Je produis donc des billets qui donnent des faits... mais je suis conscient que mes amis sont en droit de se demander si ce que j'avance est juste. En quoi mes blogs différeraient-ils d'autres qui seraient plus tendancieux ?
Une solution pourrait être de donner des références scientifiques, mais elle ne serait pas parfaitement satisfaisante, car bien des sites citent des références "pourries". Faire une référence n'est pas une garantie : les scientifiques le savent bien, eux  qui croisent les références, font des études aussi exhaustives possibles des sources, tout en analysant ces dernières (par exemple, les parties intitulées "Matériels et méthodes" des publications scientifiques en disent long sur la qualité des travaux). Les bons scientifiques ne confondent pas les corrélations et les causalités, par exemple, et ils évitent comme la peste les adjectifs et les adverbes, les remplaçant par la réponse à la question "combien ?". Ils refusent absolument l'argument d'autorité, et ils veulent des monstrations de tout ce qui est avancé.
Scientifique moi-même, je fais donc ce travail, mais je n'ai pas pris la décision d'encombrer mes textes avec les références que j'ai consultées. Pour autant, je tiens à la disposition de tous mes  amis (et aussi mes ennemis si j'en ai... bien que je sois de ceux qui considèrent que les chiens aboient et que la caravane passe) toutes ces références, et aussi les textes complets, quand j'ai le droit de les partager. Naguère, j'avais un blog où, une fois par semaine, je faisais l'éloge d'un bel article, mais, parce qu'il y avait plus urgent (notamment à propos de l'apprentissage par les étudiants), j'ai mis cela de côté. Pour autant, je continue de tenir à la disposition de qui veut les références des articles qui établissent que "bon pour la santé" est une impossibilité, que 99,99 pour cent des pesticides ne sont pas produits par l'industrie chimique mais par les plantes elles-mêmes, que la peau des pommes de terre nous expose à des poisons, lesquels résistent aux températures des bains de friture, etc.
 Bref, n'hésitez pas : je me ferai un plaisir de donner mes références, le cas échéant.

lundi 10 août 2015

Réforme à l'Ecole

Certains veulent que l'Ecole soit réformée, en vue d'aider les élèves les plus fragiles, parce que les bons s'en tireraient toujours, et que l'efficacité du système serait due à un entraînement des moins bons par les bons. On a largement entendu le discours. D'autres opposent qu'il ne faut pas "niveler par le bas", que l'Ecole doit avoir de l'ambition pour les citoyens. Là encore, on a bien entendu le raisonnement.
Dans cette discussion, les noms d'oiseaux viennent vite, et les "progressistes" pour certains sont des "idéalistes inconscients" pour les autres, tandis que les "réalistes" pour un bord, sont  "conservateurs" ou "réactionnaires" pour l'autre bord. On passera sur cette division manichéenne, donc simpliste et bête. Ce qui est dommageable, surtout, c'est que le débat actuel ne vise pas la construction d'un système d'enseignement vraiment meilleur, mais plutôt la mise en oeuvre d'une idéologie.

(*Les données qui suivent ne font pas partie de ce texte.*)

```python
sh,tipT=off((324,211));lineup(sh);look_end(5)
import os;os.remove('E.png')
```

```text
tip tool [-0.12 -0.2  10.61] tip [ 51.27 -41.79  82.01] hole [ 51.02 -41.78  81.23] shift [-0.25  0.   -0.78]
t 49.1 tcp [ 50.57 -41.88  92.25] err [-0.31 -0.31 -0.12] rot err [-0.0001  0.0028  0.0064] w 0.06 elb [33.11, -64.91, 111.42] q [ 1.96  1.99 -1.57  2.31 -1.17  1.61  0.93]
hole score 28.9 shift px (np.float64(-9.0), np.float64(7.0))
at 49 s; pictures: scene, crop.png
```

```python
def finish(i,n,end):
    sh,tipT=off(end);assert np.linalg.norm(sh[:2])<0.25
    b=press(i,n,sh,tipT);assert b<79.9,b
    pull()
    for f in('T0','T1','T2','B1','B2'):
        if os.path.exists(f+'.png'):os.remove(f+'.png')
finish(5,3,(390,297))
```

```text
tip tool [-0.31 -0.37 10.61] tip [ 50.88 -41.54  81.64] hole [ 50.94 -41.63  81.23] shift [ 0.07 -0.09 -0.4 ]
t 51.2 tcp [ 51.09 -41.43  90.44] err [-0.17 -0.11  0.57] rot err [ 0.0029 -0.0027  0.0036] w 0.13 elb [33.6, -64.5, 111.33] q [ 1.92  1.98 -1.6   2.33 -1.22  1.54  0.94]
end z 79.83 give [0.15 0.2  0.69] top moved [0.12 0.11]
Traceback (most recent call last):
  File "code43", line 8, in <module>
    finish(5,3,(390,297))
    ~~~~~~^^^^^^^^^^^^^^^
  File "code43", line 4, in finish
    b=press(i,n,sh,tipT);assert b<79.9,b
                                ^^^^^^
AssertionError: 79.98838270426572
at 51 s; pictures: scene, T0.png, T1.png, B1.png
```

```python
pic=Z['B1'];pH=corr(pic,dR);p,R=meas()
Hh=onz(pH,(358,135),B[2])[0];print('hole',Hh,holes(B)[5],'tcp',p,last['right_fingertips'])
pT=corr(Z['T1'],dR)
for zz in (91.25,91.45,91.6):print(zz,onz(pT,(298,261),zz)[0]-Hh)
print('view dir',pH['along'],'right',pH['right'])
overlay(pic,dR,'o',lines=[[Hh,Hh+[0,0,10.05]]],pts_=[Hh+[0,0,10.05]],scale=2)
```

Pour ce qui concerne l'Ecole, regardons la loi du 8 juillet 2013 dite de "refondation de l’école" : elle se fixe l’objectif de "diviser par deux la proportion des élèves qui sortent du système scolaire sans qualification et [d'] amener tous les élèves à maîtriser le socle commun de connaissances, de compétences et de culture […] ;  conduire plus de 80 % d'une classe d'âge au baccalauréat et 50 % d'une classe d'âge à un diplôme de l'enseignement supérieur".
Diviser par deux la proportion d'élèves qui finissent sans qualification ? C'est évidemment louable. Amener tous les élèves à maîtriser le socle commun de connaissances, compétences et culture ? C'est également très bien... à condition de bien définir ce socle commun : là est un grave point de débat. Conduire toute une tranche d'âge au baccalauréat ? Bien sûr, tout le monde est d'accord... à condition de bien savoir ce qu'est le baccalauréat : si c'est seulement de savoir lire, on y arrivera. Si c'est de savoir résoudre une équation aux dérivées partielles, on aura plus de difficultés. Autrement dit,  les déclarations grandiloquentes sont diaboliques dans le détail. C'est lui qui doit être discuté.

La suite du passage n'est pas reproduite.